Tom Goldenberg, Sandro's Hill, oil on linen, 56" x 74", 2014

In 2010, Goldenberg created his "Central Park Cherry" series of compressed charcoal, walnut ink and pastel drawings. It was also a departure from his more reflective landscapes in its limited palette, expressive Japanese-brush-like line, and imagery extracted from the natural context and set against the stark white of the paper. Mario Naves wrote that the scrabbled surfaces of the drawings and paintings such as Gallatin (2010) achieve a synthesis of art and nature "that is simultaneously hard-won and effortless, long sought after and utterly organic"; he compared what he called their complex, unruly world "dense with bone, grit and muscle" to that of New York School artists such as Jackson Pollock.

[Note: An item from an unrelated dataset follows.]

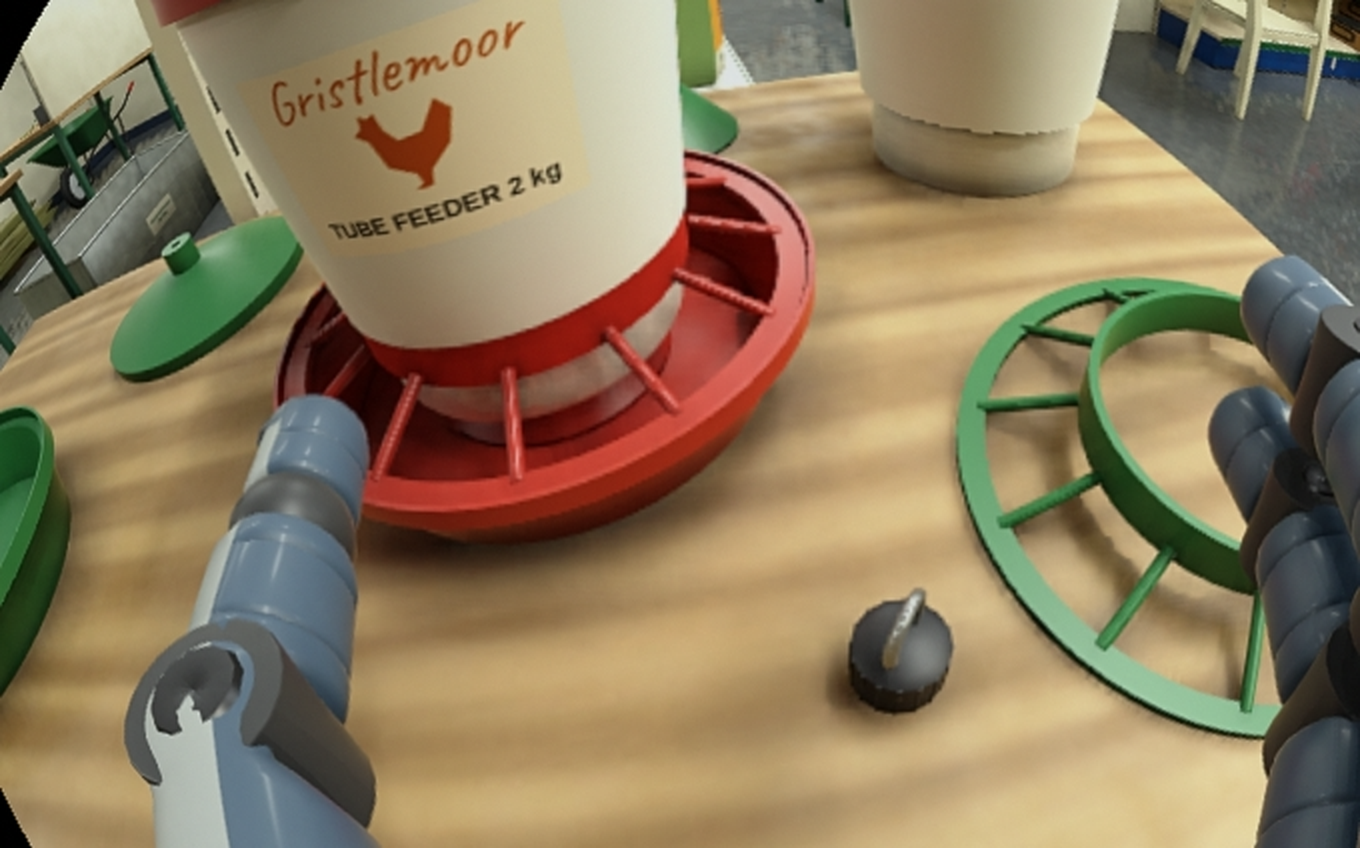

Tom Goldenberg, Journal, oil on linen, 60" x 50", 2019

===Later work and abstraction===
Goldenberg's later drawings and paintings display an increasing level of abstraction, with mark-making that often disintegrates at the point of recognition, creating what some writers have called "fictive landscapes." Critic James Panero described his 2014 landscapes as "drawn canvases, with layered sketches on a pulpy painted ground" that bordered on unfinished, but in works such as Sandro's Hill (2014), creates a layering of impressions that conveys "both an image and the sense of an image." In 2017, Goldenberg worked on-site at the Re Institute for several months, with the neighboring Taconic Range landscape serving as his subject. The final exhibited drawings and tonal paintings echoed the landscape's scope and drastic foreshortening with its contrasting foreground marks and linear furrow lines receding into the horizon.

Goldenberg has subsequently returned to complete abstraction in late works derived from landscape and architectural space, which reference Josef Albers's "Homage to the Square" series formally, and explore the passing of time, the orchestration of daily life, and the transitory nature of existence. Writers have observed in these new paintings, such as Journal (2019), suggestions of "interior landscapes" reminiscent of ancient ritual sites (an influence that Goldenberg has acknowledged, based on travels to Israel, Greece and Macedonia) or architectural schematics.

=="Drawing on Collections" course (2001–14)==
In 2001, Goldenberg designed a course about seeing and appreciating Master Drawings through The New School, called "Drawing on Collections", which he taught independently and at the Drawing Study Centers of the Morgan Library, the Museum of Modern Art, Metropolitan Museum of Art, Hispanic Society of America, Brooklyn Museum and private collections in New York City. The course conducted close study—sometimes under magnifying glass—and discussions of hand-selected drawings brought out from behind glass from different museum or private collections.